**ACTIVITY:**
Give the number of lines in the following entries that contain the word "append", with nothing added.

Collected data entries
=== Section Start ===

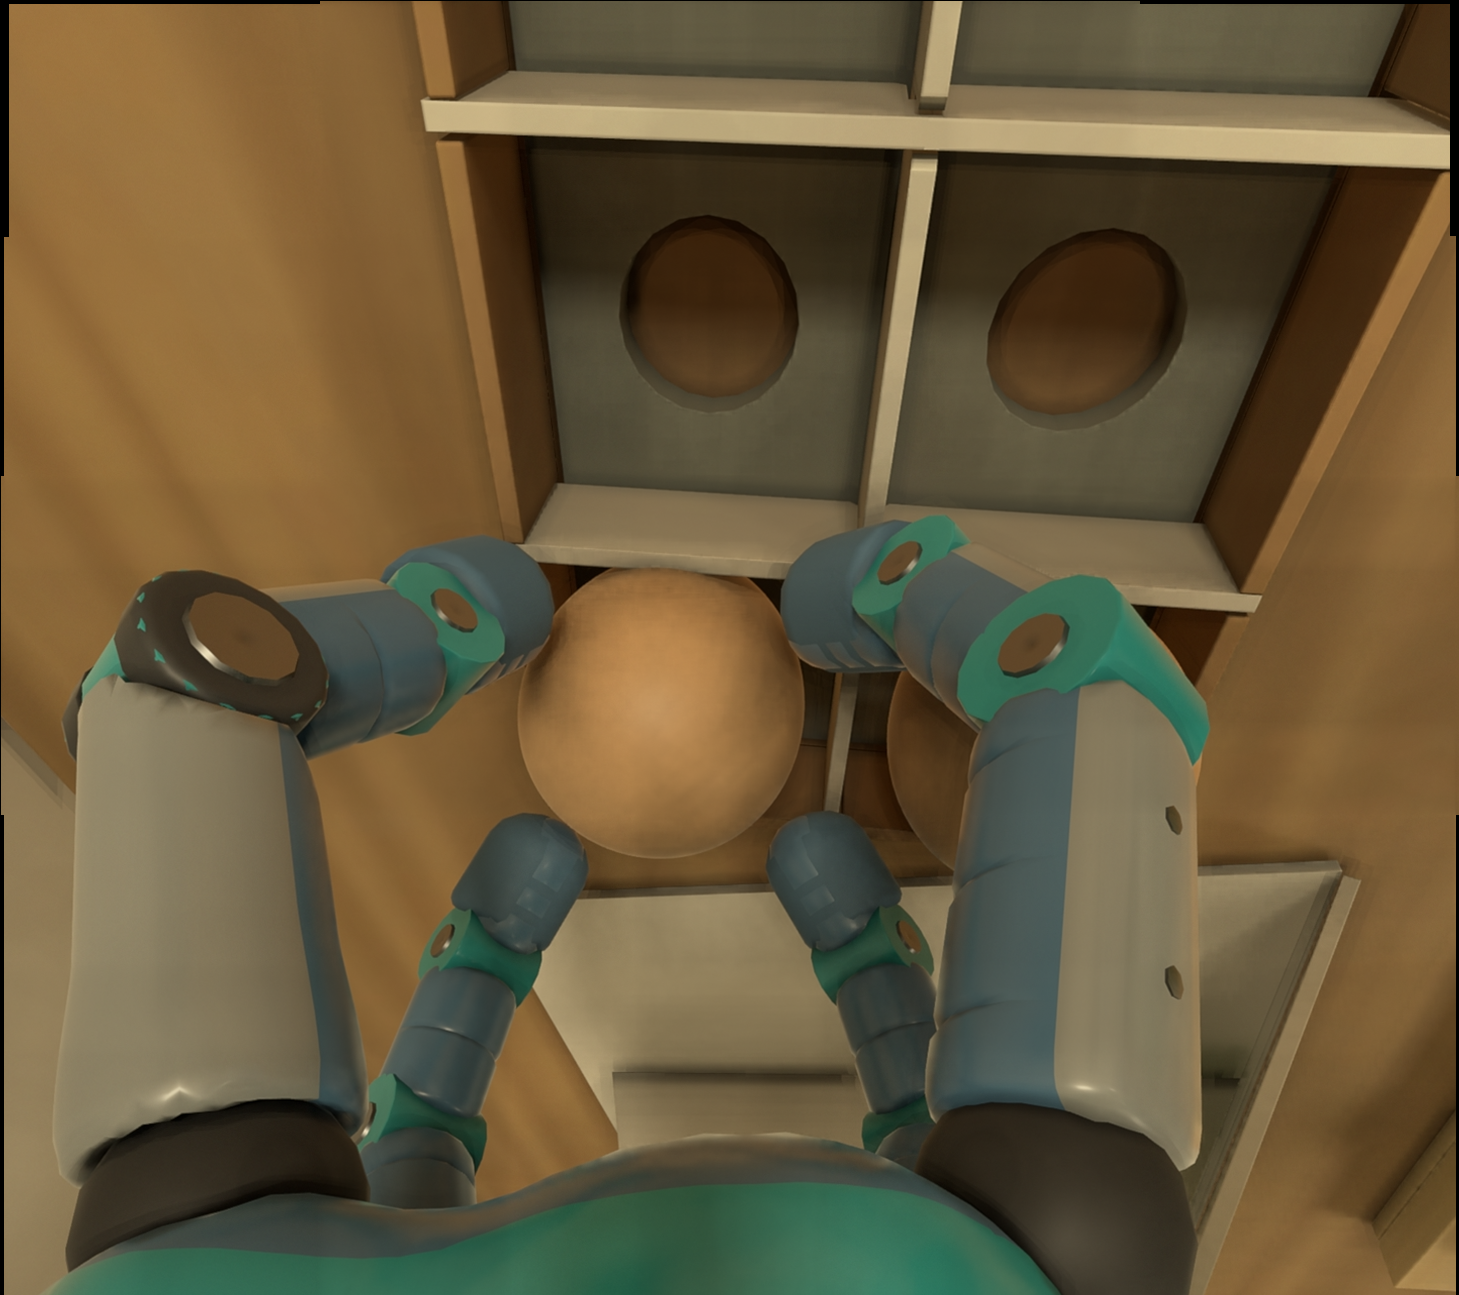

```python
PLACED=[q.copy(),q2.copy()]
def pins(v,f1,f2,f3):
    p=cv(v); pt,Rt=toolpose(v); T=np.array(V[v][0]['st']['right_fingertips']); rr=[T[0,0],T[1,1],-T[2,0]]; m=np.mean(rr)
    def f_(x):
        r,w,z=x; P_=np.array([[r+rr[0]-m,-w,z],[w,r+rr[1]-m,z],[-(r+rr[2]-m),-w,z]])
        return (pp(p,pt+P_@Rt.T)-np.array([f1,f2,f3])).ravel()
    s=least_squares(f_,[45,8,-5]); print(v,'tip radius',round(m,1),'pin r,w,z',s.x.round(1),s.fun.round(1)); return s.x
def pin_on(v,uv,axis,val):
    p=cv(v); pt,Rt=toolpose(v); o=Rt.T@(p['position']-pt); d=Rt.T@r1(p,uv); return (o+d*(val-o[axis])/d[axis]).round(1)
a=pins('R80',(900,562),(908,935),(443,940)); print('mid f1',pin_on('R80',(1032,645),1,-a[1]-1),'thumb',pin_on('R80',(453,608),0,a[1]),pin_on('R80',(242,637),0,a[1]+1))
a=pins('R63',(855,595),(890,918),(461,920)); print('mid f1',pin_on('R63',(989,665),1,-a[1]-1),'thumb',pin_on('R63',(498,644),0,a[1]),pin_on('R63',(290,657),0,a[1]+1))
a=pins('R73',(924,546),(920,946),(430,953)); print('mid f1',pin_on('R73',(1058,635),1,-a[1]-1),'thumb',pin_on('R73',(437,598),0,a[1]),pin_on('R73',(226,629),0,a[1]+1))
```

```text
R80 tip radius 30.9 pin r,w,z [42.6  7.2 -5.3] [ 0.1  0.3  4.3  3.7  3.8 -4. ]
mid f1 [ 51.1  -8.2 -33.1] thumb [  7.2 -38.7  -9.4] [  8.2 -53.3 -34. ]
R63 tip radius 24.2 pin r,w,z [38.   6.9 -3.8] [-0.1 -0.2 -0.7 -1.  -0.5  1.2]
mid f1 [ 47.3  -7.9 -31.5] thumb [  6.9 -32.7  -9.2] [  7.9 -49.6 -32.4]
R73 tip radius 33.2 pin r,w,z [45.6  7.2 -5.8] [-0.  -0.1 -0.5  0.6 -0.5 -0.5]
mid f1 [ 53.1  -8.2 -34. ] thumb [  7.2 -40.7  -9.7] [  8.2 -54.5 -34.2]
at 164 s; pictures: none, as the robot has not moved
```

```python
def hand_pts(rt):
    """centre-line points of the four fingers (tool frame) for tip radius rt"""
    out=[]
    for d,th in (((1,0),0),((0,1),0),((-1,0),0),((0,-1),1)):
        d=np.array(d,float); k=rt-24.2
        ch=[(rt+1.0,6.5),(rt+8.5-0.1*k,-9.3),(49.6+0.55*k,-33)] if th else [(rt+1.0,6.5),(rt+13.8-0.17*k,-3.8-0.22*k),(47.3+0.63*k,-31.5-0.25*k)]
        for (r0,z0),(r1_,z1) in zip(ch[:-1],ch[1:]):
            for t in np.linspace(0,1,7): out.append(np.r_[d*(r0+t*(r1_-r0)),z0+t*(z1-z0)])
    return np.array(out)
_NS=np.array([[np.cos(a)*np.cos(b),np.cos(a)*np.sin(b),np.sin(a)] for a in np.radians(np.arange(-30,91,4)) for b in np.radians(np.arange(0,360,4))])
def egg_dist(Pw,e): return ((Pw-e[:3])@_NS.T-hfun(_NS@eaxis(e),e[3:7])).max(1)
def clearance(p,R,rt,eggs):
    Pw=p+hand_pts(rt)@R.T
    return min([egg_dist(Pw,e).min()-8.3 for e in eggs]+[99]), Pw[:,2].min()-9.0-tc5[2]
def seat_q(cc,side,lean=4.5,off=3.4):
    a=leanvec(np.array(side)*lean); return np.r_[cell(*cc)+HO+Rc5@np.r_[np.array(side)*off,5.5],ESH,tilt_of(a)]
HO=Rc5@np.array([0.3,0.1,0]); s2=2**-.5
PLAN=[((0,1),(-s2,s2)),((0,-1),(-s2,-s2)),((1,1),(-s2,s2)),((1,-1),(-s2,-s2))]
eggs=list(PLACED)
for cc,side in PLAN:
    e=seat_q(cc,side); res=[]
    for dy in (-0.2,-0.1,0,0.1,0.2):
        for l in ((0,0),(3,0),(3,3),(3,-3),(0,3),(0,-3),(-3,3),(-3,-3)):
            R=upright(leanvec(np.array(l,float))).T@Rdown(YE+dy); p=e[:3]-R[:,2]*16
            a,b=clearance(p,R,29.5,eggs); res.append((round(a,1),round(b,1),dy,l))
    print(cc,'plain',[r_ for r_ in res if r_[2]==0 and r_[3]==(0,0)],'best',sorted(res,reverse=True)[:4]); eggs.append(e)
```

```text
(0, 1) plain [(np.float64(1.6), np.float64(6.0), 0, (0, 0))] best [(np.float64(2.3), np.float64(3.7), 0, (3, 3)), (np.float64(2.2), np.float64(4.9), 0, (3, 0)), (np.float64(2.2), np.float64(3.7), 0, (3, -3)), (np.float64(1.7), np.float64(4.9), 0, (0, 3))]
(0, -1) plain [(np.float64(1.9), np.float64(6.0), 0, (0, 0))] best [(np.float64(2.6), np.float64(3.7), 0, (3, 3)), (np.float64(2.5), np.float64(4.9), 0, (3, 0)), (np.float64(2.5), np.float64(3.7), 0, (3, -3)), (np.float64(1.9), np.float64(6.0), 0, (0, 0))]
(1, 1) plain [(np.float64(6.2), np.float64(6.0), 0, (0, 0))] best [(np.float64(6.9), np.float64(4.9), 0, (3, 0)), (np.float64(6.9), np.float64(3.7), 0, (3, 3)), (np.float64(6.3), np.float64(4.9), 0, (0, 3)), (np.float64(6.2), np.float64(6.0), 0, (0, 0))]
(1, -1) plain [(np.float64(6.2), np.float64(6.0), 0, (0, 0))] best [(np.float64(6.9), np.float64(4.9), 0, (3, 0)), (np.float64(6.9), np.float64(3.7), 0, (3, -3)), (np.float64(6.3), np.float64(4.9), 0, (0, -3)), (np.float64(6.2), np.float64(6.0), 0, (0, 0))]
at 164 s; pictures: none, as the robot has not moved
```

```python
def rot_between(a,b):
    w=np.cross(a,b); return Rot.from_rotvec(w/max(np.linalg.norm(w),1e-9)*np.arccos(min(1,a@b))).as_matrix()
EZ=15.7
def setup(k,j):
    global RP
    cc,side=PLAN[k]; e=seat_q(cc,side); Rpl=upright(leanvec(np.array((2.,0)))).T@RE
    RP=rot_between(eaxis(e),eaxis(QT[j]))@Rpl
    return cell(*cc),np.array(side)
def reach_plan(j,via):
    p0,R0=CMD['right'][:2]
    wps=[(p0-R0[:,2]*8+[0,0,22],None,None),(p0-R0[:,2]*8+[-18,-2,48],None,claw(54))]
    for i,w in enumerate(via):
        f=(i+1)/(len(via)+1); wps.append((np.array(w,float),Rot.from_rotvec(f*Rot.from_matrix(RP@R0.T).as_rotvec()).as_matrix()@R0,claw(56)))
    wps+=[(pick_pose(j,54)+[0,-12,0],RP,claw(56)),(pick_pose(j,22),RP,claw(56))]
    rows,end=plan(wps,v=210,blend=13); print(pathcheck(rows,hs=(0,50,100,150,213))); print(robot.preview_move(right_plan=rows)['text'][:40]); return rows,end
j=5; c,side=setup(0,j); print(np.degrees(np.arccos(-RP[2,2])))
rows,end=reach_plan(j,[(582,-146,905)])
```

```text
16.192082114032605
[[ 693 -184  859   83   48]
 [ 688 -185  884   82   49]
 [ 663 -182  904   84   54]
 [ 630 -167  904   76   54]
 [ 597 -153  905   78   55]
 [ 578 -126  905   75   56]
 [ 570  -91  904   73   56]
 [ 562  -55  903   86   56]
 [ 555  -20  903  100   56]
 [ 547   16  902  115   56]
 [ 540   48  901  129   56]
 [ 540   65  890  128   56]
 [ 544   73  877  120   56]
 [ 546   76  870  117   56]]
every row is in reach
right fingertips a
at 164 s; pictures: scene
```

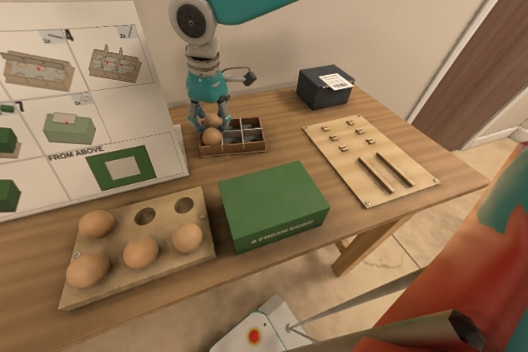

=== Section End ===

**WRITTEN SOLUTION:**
4